Cassi Mikat (instructor of voice) is a Conservatory alum who received her master’s degree in musical theater pedagogy in 2022. She will teach applied lessons to students in the Conservatory’s musical theater programs. Mikat specializes in musical theater and pop-rock singing styles with particular expertise in helping vocal artists cross over into new genres. Her students have performed in Broadway national tours, on cruise ships, and in regional theaters across the U.S.
Bahar Royaee (assistant professor of composition) writes music for various genres, from opera, theater, and film to chamber music. Her music has been acclaimed as “haunting” (Boston Arts Review) and “succeed(ing) as a poetic incantation, brimming with ideas and colors” (Classical Voice North America). Royaee has received a Fromm Music Foundation Commission (2022), as well as the Pnea Prize for Composers, a National Sawdust Hildegard Commission, the Roger Session Memorial Composition Award, and a Korourian Electroacoustic Composition award.
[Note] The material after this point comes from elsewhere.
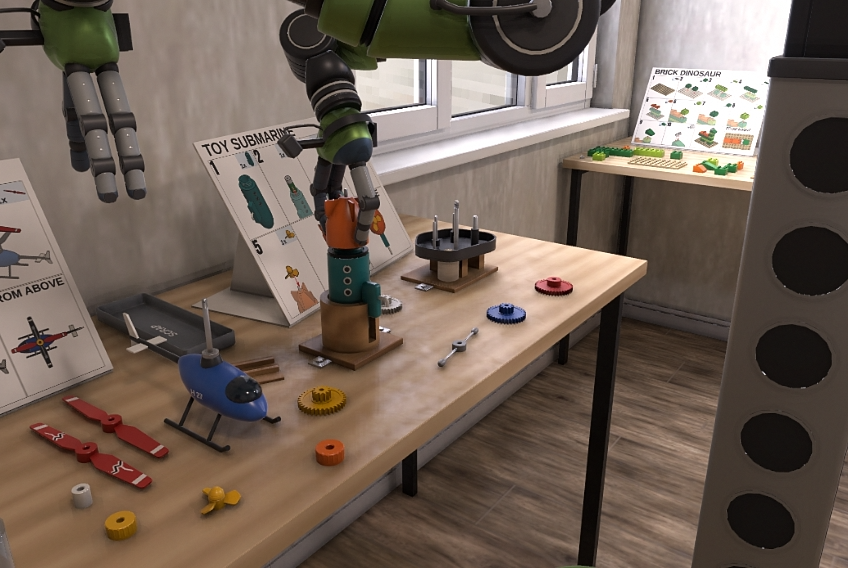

David Russell (associate professor of cello) has served as principal cello of the orchestras of Odyssey Opera and Opera Boston since 2010 and performs regularly with many New England ensembles, including Cantata Singers and Ensemble, the Worcester Chamber Music Society, and Emmanuel Music. A strong advocate of new music, he has performed and recorded with many notable contemporary ensembles, such as Boston Modern Orchestra Project and Firebird Ensemble. Russell also teaches at Wellesley College, where serves as director of chamber music.
Christopher Sierra (assistant professor of voice) is a Peruvian-American tenor who has performed with Opera Philadelphia, Santa Fe Opera, Opera New Jersey, Spoleto Festival USA, and New York Lyric Opera Theatre, among others, and has made solo debuts in Germany, France, Italy, Switzerland, Austria, Luxembourg, and India. Their notable research and presentations address vocal health, phonotrauma and rehabilitation, performance anxiety, and vocal pedagogy for gender expansive singers. They will teach applied lessons to musical theater students.
LJ White (assistant professor of core studies) is a composer and educator who has worked with many of the leading ensembles in contemporary classical music, including Alarm Will Sound, Ensemble SIGNAL, and Ensemble Dal Niente, as well as members of the International Contemporary Ensemble, Roomful of Teeth, the Talea Ensemble, and the Bang on a Can All-Stars. White previously taught at Washington University in St. Louis and at Northwestern University, and developed a college preparatory music theory and composition program at the Merit School of Music in Chicago.
Theater
Liz Stanton (associate professor of theater) is an actor, singer, sound designer, composer, and educator whose work has been seen in New York City as well as in regional theaters throughout the U.S. and overseas. She has created award-winning devised theater pieces, composed music for theatrical sound scores, and written an opera based on The Bacchae. Stanton has taught physically embodied voice and acting at New York University’s Tisch School of the Arts, Naropa University, Denison University, Salem State University, and the New York Film Academy, among others.
Katya Stanislavskaya (associate professor of theater) will teach coursework in musical theater performance, history, musicianship, and songwriting. An award-winning composer and lyricist, her work has been performed in venues all over the world, including Lincoln Center, Merkin Hall, and Ars Nova. A decade-long member of the BMI Lehman Engel Workshop, she is a two-time finalist for the Jonathan Larson Grant from the American Theatre Wing, a two-time semifinalist at the National Musical Theatre Conference at the O’Neill Theatre Center, and a recipient of the Harrington Award for Creative Achievement.